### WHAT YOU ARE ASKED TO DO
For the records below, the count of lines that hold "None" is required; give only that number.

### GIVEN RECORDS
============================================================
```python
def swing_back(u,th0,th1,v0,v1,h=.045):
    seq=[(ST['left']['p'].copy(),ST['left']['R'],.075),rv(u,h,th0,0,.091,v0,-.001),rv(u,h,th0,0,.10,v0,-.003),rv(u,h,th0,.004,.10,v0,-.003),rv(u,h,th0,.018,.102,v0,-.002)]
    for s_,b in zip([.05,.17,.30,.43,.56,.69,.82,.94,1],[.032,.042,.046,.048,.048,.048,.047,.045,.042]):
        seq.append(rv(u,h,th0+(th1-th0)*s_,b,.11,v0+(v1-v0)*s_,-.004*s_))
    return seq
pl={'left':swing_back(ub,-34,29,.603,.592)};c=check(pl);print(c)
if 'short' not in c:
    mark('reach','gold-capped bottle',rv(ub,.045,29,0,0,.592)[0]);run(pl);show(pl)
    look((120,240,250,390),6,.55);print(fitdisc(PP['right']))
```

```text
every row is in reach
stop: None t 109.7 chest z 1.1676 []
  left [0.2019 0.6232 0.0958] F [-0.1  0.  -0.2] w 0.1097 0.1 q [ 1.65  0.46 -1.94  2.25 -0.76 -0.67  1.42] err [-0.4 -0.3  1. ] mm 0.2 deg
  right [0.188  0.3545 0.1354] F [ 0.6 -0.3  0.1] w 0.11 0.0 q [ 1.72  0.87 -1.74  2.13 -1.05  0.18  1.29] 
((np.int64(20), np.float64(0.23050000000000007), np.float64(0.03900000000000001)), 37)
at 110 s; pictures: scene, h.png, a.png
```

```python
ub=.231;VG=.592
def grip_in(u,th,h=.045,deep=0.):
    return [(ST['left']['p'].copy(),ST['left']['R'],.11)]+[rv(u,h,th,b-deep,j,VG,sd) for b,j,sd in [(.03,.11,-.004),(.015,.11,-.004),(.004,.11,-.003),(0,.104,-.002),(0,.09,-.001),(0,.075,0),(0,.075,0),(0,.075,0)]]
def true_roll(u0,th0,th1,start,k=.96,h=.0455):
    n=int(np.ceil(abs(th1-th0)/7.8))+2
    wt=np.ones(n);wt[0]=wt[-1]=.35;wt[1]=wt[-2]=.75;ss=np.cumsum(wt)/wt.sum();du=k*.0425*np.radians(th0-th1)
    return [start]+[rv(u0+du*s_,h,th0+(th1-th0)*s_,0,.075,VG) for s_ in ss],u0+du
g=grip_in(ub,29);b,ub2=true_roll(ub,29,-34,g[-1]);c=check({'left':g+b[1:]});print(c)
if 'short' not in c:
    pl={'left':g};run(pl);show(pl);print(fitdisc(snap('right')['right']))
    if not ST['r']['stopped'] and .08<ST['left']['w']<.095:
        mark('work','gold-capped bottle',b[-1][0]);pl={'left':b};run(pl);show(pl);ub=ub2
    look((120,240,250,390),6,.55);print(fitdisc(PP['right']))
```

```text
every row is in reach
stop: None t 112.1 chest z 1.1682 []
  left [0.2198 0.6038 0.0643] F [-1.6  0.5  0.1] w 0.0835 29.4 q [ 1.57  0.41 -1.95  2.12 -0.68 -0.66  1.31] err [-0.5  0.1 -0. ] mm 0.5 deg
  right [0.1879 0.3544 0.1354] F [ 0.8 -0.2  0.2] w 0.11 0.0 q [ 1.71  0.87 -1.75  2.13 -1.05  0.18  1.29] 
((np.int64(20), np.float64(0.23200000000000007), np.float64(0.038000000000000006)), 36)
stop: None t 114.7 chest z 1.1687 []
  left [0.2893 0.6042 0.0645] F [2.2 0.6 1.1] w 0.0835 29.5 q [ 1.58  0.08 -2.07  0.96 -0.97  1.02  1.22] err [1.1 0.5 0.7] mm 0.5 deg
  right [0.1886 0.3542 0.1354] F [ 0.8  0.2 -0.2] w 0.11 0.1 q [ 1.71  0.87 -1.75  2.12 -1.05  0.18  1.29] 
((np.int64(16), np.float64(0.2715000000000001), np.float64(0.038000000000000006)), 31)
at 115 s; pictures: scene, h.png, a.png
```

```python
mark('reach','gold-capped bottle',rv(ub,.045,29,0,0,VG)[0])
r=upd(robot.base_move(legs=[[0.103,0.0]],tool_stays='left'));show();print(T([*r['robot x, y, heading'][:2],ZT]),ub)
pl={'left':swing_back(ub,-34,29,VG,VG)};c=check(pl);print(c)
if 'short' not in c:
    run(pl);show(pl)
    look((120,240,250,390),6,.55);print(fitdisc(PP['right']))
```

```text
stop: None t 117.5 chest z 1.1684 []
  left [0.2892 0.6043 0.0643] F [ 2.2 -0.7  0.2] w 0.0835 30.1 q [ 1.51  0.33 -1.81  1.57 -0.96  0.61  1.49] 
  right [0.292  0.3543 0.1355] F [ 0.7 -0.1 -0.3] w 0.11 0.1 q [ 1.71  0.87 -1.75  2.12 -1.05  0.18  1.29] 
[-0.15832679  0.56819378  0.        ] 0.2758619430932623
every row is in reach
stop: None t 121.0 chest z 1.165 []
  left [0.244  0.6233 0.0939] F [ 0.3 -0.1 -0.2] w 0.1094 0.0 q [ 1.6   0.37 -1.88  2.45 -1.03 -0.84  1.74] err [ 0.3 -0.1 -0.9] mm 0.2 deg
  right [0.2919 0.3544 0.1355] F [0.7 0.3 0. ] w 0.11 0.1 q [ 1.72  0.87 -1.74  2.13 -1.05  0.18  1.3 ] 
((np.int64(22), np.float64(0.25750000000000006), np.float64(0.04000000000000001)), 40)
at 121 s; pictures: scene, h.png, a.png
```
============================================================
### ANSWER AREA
5